Мне казалось, что я лишь изредка и тихонечко мычу. Для порядка, из уважения. Ведь я тоже знал правила.
А я был похож на кота Базилио по причине кромешной тьмы, сгустившейся перед глазами.
Когда я вышел, в коридоре было пусто.
Приказано выжить
Давным-давно ко мне любил приходить пациент, на котором можно было возить воду. Правда, мешали очки. А в остальном он был грузен, розоволиц, энергичен и требователен.

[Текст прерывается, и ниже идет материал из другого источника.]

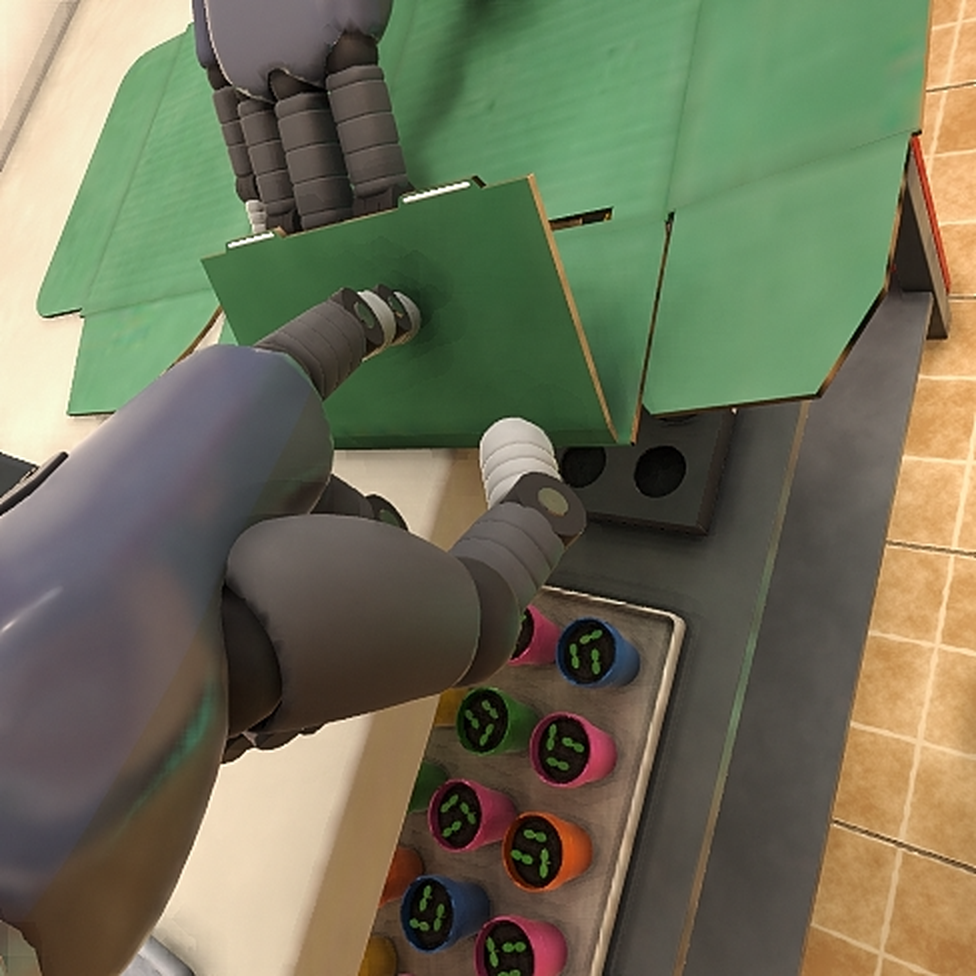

Ему вообще-то вовсе незачем было ходить ко мне, и он это знал. Он сосал кровь из ревматолога, но любил и меня, вкусного, и навещал.

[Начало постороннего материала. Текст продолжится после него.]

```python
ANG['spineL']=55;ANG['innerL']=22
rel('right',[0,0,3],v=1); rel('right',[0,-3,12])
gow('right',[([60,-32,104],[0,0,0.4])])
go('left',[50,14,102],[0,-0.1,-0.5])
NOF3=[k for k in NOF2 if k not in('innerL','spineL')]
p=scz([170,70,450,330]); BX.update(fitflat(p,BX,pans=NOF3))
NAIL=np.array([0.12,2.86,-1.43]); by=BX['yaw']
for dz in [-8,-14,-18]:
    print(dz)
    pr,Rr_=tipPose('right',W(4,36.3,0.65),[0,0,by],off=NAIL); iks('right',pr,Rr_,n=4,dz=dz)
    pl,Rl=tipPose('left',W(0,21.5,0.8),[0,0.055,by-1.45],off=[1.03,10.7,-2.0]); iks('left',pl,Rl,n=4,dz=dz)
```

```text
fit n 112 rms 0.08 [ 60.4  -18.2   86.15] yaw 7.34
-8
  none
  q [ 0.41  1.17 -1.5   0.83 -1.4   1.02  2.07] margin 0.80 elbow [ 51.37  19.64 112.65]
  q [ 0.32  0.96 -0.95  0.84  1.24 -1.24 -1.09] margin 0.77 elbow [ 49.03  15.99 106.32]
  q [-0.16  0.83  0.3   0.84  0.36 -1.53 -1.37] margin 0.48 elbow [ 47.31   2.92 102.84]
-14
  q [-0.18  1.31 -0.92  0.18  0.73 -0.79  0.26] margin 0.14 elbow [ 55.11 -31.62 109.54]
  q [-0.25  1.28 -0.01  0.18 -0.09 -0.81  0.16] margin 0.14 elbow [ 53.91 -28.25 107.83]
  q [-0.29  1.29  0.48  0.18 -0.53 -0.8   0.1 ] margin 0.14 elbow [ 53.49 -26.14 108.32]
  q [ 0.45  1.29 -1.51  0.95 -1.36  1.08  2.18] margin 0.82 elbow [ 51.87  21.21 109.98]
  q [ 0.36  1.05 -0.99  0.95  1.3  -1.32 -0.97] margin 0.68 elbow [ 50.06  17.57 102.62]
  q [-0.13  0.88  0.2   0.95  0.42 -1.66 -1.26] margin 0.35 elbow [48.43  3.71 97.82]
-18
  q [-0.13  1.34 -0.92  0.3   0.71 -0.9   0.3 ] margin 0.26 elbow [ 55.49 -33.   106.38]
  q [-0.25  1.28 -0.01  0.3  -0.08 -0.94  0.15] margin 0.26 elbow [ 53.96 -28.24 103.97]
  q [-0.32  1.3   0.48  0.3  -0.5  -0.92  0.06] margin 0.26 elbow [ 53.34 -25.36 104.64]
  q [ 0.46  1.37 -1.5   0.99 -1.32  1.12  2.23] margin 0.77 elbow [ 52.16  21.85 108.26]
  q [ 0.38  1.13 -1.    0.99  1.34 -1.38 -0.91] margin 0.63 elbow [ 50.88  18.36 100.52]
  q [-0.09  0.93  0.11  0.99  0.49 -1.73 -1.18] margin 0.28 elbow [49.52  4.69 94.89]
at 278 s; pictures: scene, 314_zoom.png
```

Потому что я был универсален, как понимала любая уборщица на вокзале.
У этого человека была инвалидность под номером «два», и он добивался, чтобы ее переделали в номер «один», то есть усилили. И на лице его было написано сожаление, что инвалидностей еще больших на свете не существует.
Он страдал заболеванием всех суставов.
Загвоздка в том, что этих суставов в человеке до черта. Одних межпозвонковых не перечесть.
И вылечить его было никак нельзя.
Потому что он был участником и ветераном военной тайны: имел какое-то отношение к событиям на Тоцком полигоне. Там подорвали атомную бомбу, и всем, кому повезло это пронаблюдать, запретили распространяться. И он помалкивал.
О чем ему, секретностью скованные, понаписали такую толстую карточку, в бедро толщиной – уму непостижимо. Ведь что-то же писали, ведь находили некие эвфемизмы. Что лишний раз доказывает. Неважно что.
А я пришел работать в поликлинику, когда про Тоцкий полигон уже начали поговаривать. И вот он намеревался увязать тотальное поражение своих больших и малых суставов с Тоцкими испытаниями.
Дело было дохлое, но тем ему было веселее ко мне приходить.
Я ничем не мог ему помочь.
У него все болело.
Я смотрел на него и молчал, а он кривил губы в обиде на Тоцкий полигон.
Потом однажды вечером я шел после работы мимо местного пруда и видел, как он выгуливал собачку. При этом он, весь малиновый от пива, оживленно жестикулировал, доказывая что-то своему заранее солидарному собеседнику.
Суставы его работали, как у Железного Дровосека, только что сошедшего с конвейера.
И я понял, что пусть приходит дальше. Мне ведь не жалко послушать про Тоцкий полигон и даже интересно.
Холодненькое
Я ненавижу жевательную резинку.
Во-первых, меня раздражает вынужденность жевания, коли эта гадость уже попала в рот. Во-вторых, я насытился ею вполне, пока работал в больнице. Потому что в больнице известно, какая вредность, – как же не жевать резинку с утра, когда у заведующего лечебной физкультурой в шкафу стоят десять литров коньяка.
Помню, один малец меня прямо довел с этой резинкой до исступления. Этот шкет просиживал в ординаторской часами, лет семь или шесть ему было. Потому что его маме некуда было девать шкета, и она брала его с собой на работу. А мама сидела за соседним со мной столом. И шкет едва ли не круглосуточно пропитывался атмосферой дерьма, гепатита, памперсов, костылей и гноеточивых пролежней.
И вот он вдруг как заверещит: «Холодненьким пахнет! Мама, холодненьким пахнет!»
Знаете, какой у меня любимый эпизод в фильме про Жеглова? Когда водитель хлебной машины идет к телефонной будке и хрипит малышу: тихо, пацан.
Тихо, пацан!
Холодненьким пахнет…
Это от маминого коллеги мятной резинкой пахнет, то бишь от меня. Потому что я десять минут назад засандалил из горла двести грамм из лимонадной бутылки с водкой, которую мне подарила благодарная больная.
А он так и вьется вокруг, вприсядку: холодненьким, холодненьким! И мама уже тянет носом. Павлик Морозов заработал. Мысли разбегаются, руки прыгают, паника. И костенеет условный рефлекс.